= Company of Cacheu and Rivers and Commerce of Guinea =

Portuguese colonial company in West Africa

The Company of Cacheu and Rivers and Commerce of Guinea (Portuguese: Companhia de Cacheu, rios e comércio da Guiné) was a Portuguese colonial company. It succeeded the Guinea Coast Company and was intended to promote trade in manufactured fabrics, ivory, and slaves in the Guinea region of West Africa.

== History ==
Plans for Portugal to set up a new monopolized company has been proposed by Duarte Nunez in 1654 and Manuel de Costa Pessoa in 1671. In 1664 an attempt was made to create a company to trade at Palmarin, but it was unsuccessful. After years of bureaucratic debates, the Portuguese monarchy established the Company of Cacheu and Rivers and Commerce of Guinea in 1675. Its privileges were confirmed on May 19, 1676 by Prince Regent Peter II, namely the right to trade slaves and other products off the coast of Guinea and the Cape Verde islands, as well as exporting said products to the Americas. However, 1/3rd of the company's ships were reserved for Cape Verde residents who could have their own products shipped within the scope of a guaranteed right to free trade in the area. The Cape Verde residents had a large degree of autonomy, with the only exception of being prohibited to deal with foreigners. Such amends to the company's regulations were mainly the doing of Cape Verde governor at the time, João Cardoso Pissaro.
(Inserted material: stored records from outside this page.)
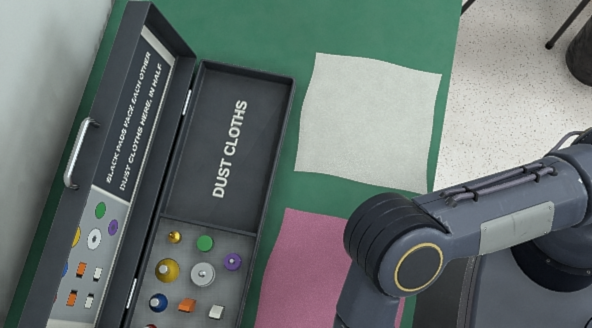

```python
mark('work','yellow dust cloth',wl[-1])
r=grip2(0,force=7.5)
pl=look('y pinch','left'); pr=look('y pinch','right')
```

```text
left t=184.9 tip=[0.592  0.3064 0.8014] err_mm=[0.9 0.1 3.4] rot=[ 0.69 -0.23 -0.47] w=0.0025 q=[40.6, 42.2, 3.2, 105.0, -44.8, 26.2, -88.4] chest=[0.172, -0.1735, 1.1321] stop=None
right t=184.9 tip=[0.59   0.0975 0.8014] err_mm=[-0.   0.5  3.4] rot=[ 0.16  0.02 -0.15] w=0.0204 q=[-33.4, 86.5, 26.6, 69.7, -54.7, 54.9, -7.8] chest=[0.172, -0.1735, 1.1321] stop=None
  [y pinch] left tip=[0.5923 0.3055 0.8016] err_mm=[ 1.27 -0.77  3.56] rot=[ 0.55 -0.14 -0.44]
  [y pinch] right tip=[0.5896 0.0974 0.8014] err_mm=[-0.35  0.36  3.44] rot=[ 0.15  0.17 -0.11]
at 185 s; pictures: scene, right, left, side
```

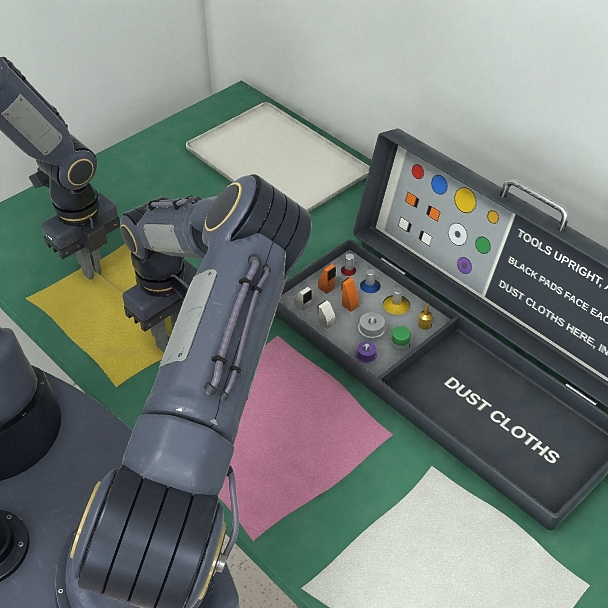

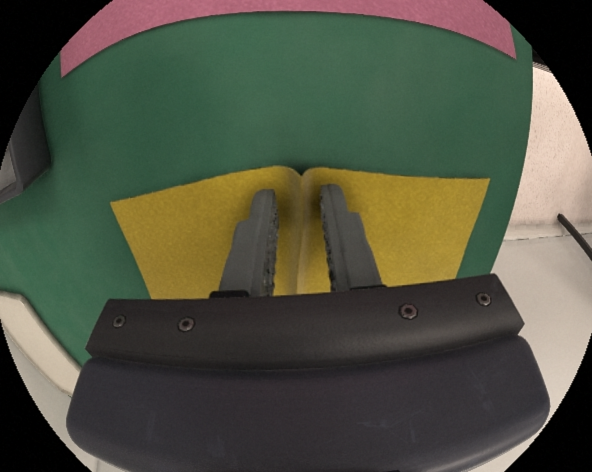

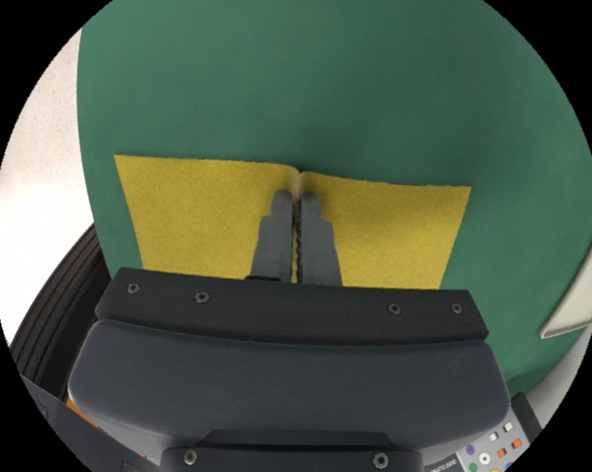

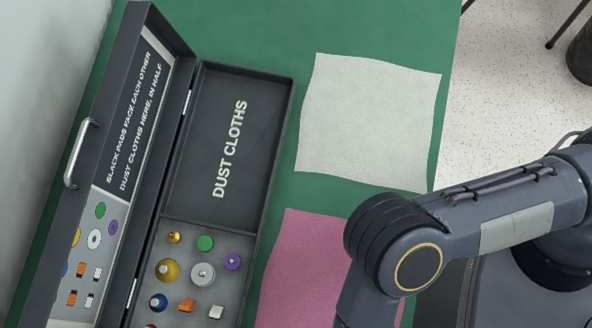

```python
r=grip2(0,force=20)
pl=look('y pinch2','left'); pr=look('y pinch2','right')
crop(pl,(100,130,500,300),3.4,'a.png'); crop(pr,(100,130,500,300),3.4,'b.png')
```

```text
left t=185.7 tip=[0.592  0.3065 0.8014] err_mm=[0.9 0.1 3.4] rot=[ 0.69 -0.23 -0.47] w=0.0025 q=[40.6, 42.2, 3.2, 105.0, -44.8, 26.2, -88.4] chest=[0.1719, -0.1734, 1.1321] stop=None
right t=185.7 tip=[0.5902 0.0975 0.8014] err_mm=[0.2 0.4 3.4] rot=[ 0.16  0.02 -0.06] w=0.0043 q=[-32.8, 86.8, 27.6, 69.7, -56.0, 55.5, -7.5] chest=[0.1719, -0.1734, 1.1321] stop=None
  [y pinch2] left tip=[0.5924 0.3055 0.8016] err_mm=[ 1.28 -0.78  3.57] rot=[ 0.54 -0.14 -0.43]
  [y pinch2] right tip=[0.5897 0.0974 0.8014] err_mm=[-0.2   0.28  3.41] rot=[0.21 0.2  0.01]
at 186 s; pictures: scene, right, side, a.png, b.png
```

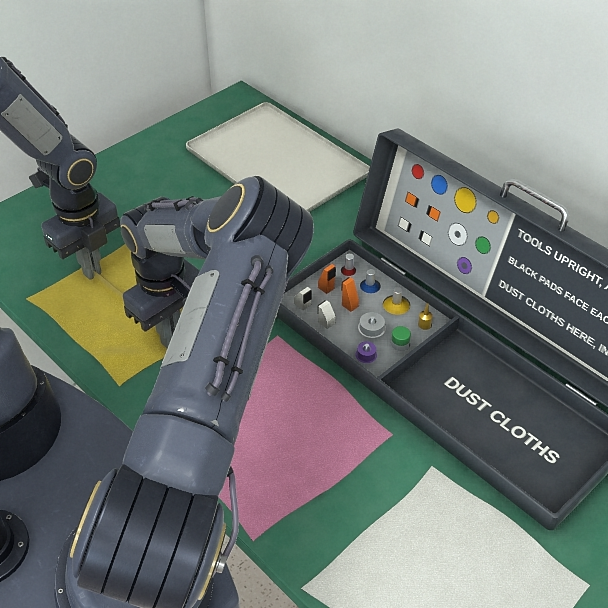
The company's first captain-major, Antonio de Barros Bezerra, served for four years before being arrested for corruption and illegal trade with foreign ships, but was acquitted. Although it served as a prominent middleman in coastal trade, the company was never able to establish the true monopoly that it and the Portuguese Conselho Ultramarino had envisioned upon its creation, and it ceased activities in 1682, being succeeded by the Cacheu and Cape Verde Company from 1690 onwards.